Library in Warsaw, Poland

Warsaw Public Library – Central Library of the Masovian Voivodeship (Biblioteka Publiczna m.st. Warszawy – Biblioteka Główna Województwa Mazowieckiego) is a public library serving as the main city public library of Warsaw, as well as of the Masovian Voivodeship, and one of the largest in Poland.
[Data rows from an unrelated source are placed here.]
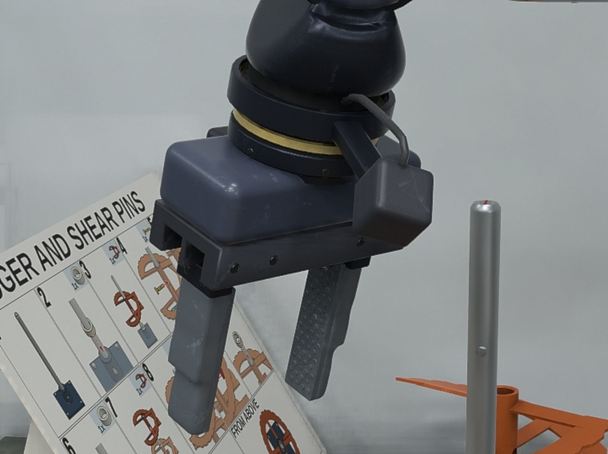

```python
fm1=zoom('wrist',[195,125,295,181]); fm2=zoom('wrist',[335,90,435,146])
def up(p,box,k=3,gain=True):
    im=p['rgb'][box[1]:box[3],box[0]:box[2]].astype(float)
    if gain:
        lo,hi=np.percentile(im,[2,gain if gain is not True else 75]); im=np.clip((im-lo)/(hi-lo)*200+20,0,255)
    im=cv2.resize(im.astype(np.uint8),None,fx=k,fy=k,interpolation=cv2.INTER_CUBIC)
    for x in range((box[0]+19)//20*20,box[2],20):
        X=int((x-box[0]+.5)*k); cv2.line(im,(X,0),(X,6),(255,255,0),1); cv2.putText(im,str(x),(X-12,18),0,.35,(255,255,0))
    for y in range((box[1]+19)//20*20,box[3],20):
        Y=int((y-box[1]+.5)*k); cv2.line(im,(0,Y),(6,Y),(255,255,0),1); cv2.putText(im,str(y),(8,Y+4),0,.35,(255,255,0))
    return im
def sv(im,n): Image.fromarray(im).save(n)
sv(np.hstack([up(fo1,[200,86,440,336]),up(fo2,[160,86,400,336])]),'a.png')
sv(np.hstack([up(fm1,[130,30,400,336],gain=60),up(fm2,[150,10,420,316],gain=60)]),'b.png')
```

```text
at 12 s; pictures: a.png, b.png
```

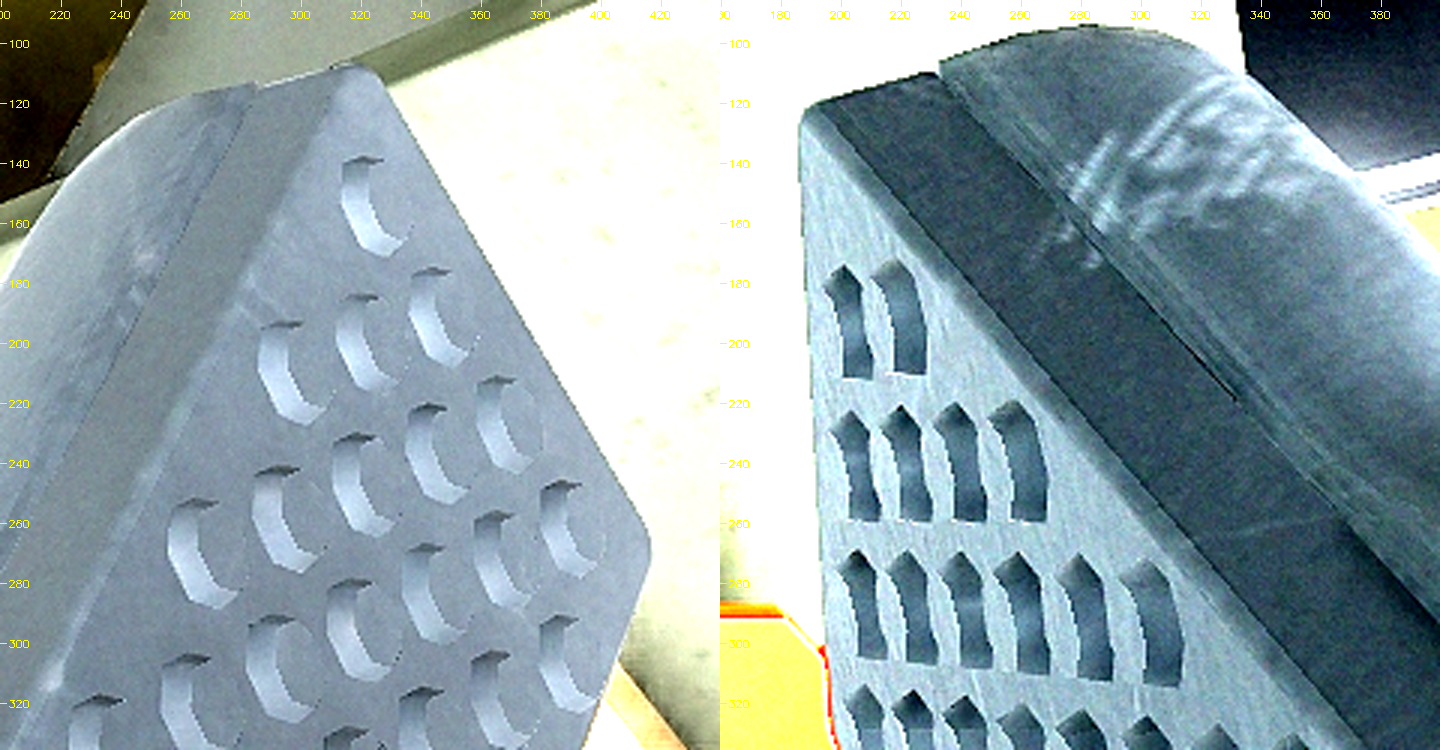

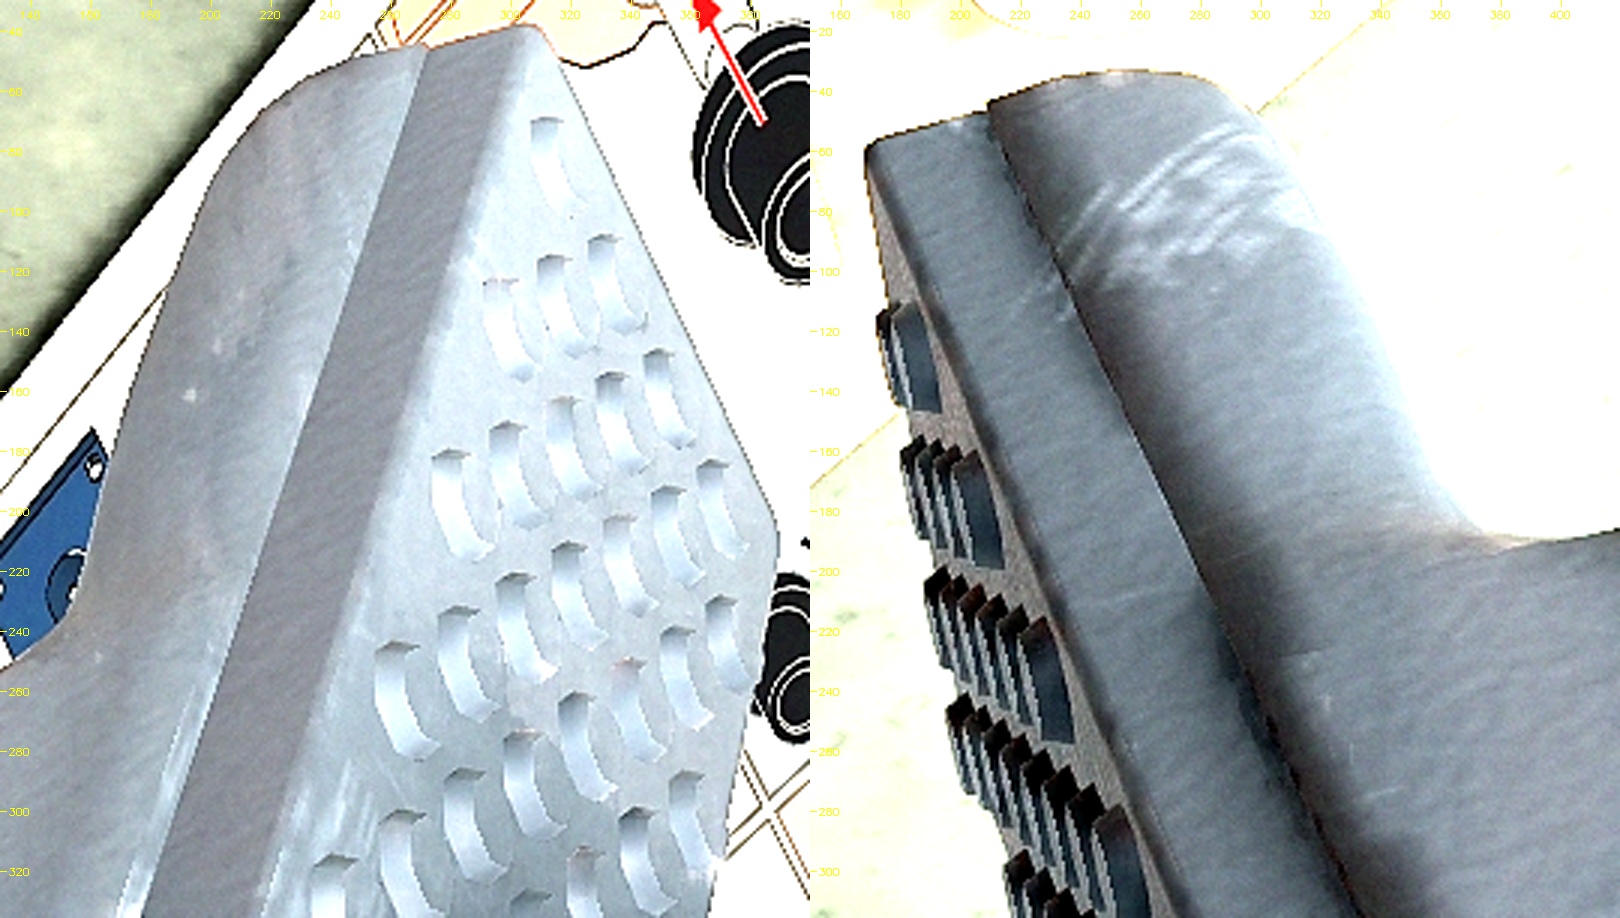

It is known colloquially as Koszykowa Library (Biblioteka na Koszykowej) after Koszykowa Street on which it is located.

== History ==
The library was founded in 1907 by the Public Library Society, which was formed by foremost Polish educators and intelligentsia, such as Stanisław Leszczyński, Samuel Dickstein, Ludwik Krzywicki, Stefan Żeromski and Bronisława Kondratowicz. Since 1914, the library had been located on Koszykowa Street in a building originally designed by Jan Fryderyk Heurich. sponsored by the prominent Kierbedź family.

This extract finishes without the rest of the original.